Hearing Screening Online Training Program
Characteristics of a Good Hearing Screening Facility
Avoid area near:
- Fans or air conditioners
- Hall traffic (reroute if possible)
- Playground or street traffic
- Group activity areas, e.g., break room
- Office equipment (copying machine, paper shredder, etc.)
- Soft drink machines
- Refrigerators, etc
Avoid excess noise within screening area, such as:
- Paper shuffling
- Open windows
- Ticking clock
- Movement of desks or other furniture
Room should be uncluttered and free of visual distraction:
- Avoid mirror or reflecting surfaces
- Avoid facing child towards a window
- Avoid child facing others who may give clues to correct response
Cease screening momentarily if any distracting noise occurs.
As screening is usually conducted in a clinic, try using the last room at the end of a hall or one that is away from other rooms.
C&TC Programs Environmental Noise Level Check
Most clinics do not have the equipment to take ambient noise level measurements in the areas to be used for screening. However, an environmental noise level check may be substituted. This is defined as the ability to establish that the room is quiet enough for a ‘normal’ hearing person to hear 10 dB below the screening level at all frequencies. If this level cannot be established, the area must not be used for screening. However, if 500 Hz is the only frequency affected, then it may be deleted from the screening protocol.
The screener should put on the audiometer headphones and:
Hz: 15 dB should be audible.
At 1000 Hz: 10 dB should be audible.
At 2000 Hz: 10 dB should be audible.
At 4000 Hz: 10 dB should be audible.
An audiometer is a device that produces tones at set frequencies and known intensities through headphones worn by the patient. The patient is required to indicate what tones s/he can hear. The pure tone audiometer is the preferred instrument used in school and clinic hearing screening programs.
There are several different brands of audiometers; most have the following dials:
Power or On/Off Switch: Needs to be on when testing.
Frequency Dial: This dial rotates from 250 to 8000 Hz and controls the test frequency or the pitch of the tone.
Hearing Level Dial or Decibel (dB) Dial: Controls the test intensity or loudness of the tone. Normally this is a rotary dial that allows you to vary the tones presented in 5 dB steps.
Tone Presentation Bar or Stimulus Switch: Pressing this bar presents the tone to the person being tested.
The audiometer has test tones ranging from 250 to 8000 Hz (Hz refers to frequency, or cycles per second). This is the pitch of the tones that range from very low to high pitch. The tones most often used in audiometric screenings are 500, 1000, 2000, and 4000 Hz. The intensity (loudness) is expressed in decibels (dB). Thirty (30dB) is considered the level of a soft whisper at a distance of three feet. Sixty-five (65dB) is the average intensity for a normal conversation, and eighty-five (85 db) is so loud that individuals must be protected when working under such exposure for a prolonged period.
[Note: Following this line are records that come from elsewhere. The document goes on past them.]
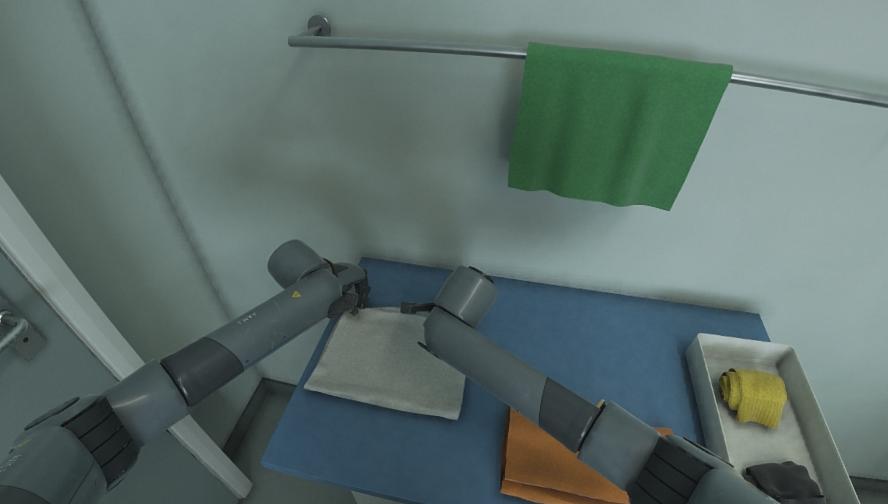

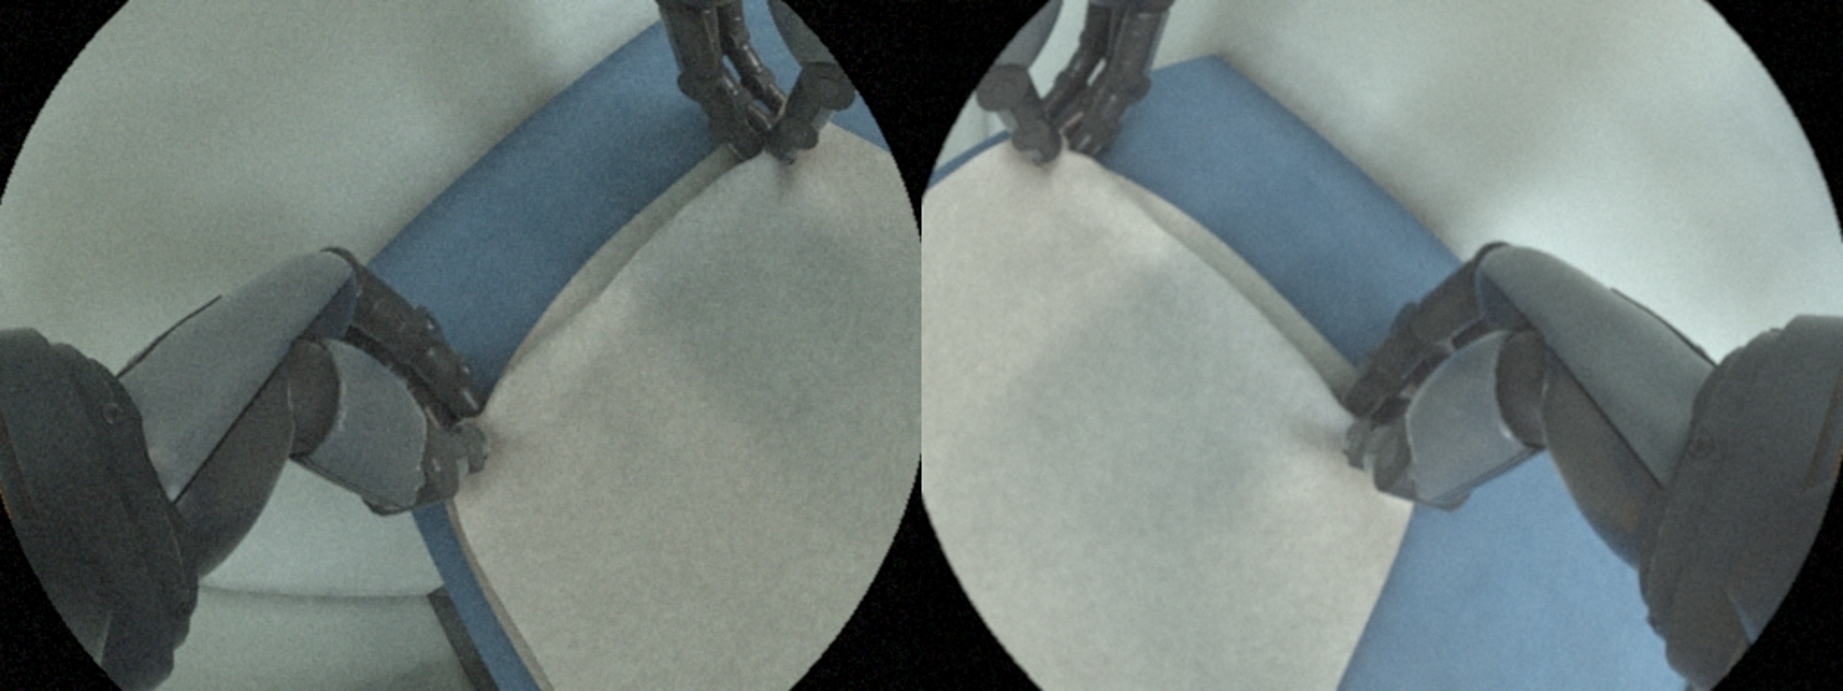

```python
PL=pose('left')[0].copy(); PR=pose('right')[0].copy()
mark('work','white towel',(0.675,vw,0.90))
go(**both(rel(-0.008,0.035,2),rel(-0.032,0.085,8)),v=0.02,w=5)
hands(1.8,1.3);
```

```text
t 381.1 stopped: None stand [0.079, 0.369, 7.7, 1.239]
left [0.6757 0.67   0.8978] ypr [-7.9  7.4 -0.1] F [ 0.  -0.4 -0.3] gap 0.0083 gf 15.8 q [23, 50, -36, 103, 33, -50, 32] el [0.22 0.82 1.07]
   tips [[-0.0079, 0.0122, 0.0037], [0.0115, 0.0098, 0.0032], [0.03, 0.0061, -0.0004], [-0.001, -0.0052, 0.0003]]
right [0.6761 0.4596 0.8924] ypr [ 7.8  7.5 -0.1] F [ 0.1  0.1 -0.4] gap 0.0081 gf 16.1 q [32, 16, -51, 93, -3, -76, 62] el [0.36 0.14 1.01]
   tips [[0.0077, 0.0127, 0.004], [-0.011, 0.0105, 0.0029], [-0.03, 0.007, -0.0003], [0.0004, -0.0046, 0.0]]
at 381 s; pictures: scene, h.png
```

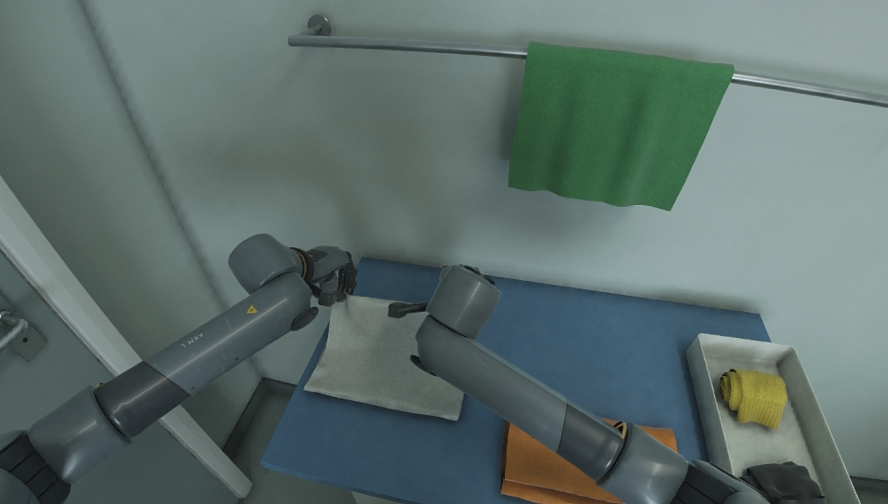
Audiometric tests record the softest level at which an individual can hear a tone. The responses are recorded on a graph called an audiogram. The headphones that come with an audiometer have been calibrated to that specific audiometer and should not be exchanged with other audiometers.
Diagram of an Audiometer (Attention: By selecting the link above you will be leaving the Minnesota Department of Health Web site.)
Handle the audiometer gently and avoid dropping it or rough treatment. When transporting the audiometer place it on the car seat and secure it so that it cannot fall during a sudden stop.
Avoid extreme temperatures (below freezing and above 90° F). Keep all cords free of tangles and twists. Check all electrical connections, dials, and switches for signs of problems. The earphone jacks should be occasionally removed from their plugs and wiped with an alcohol pad to improve the connection. Care must be taken to prevent moisture from getting inside the audiometer proper.
The case should be kept closed to prevent dust build-up. If the case or exposed surfaces should become dirty, soap and water is usually sufficient to clean them.
Clean routinely with cleaning agent like alcohol-free wipes. (DO NOT USE ALCOHOL BECAUSE IT MAY DRY OUT THE RUBBER CUSHIONS ON EARPHONES.) When the earphone cushions need cleaning, remove them from the headset, and clean and dry thoroughly before replacing. KEEP ALL MOISTURE AWAY FROM DIAPHRAGM (HOLE IN CENTER OF EARPHONES). Do not interchange the headphones with other audiometers.
Ensuring Proper Functioning
Mechanical and biological function checks must be done regularly on each audiometer before being used (copies of instructions and documentation forms are enclosed with each audiometer). See the following examples:
The clinic audiometer should receive regular maintenance checks by a professional audiometer vendor according to the manufacturer’s recommendations. Calibration includes internal cleaning and lubrication along with acoustic checks on the audiometer. The vendor will also assess the machine for any needed repairs.
The audiometer is in need of repair if:
- Tone does not sound normal, sound is not produced when the tone lever/button is pressed, or static is heard.
- Earphones do not remain in proper position over ears.
- A dial or switch does not function or indicator lights do not glow.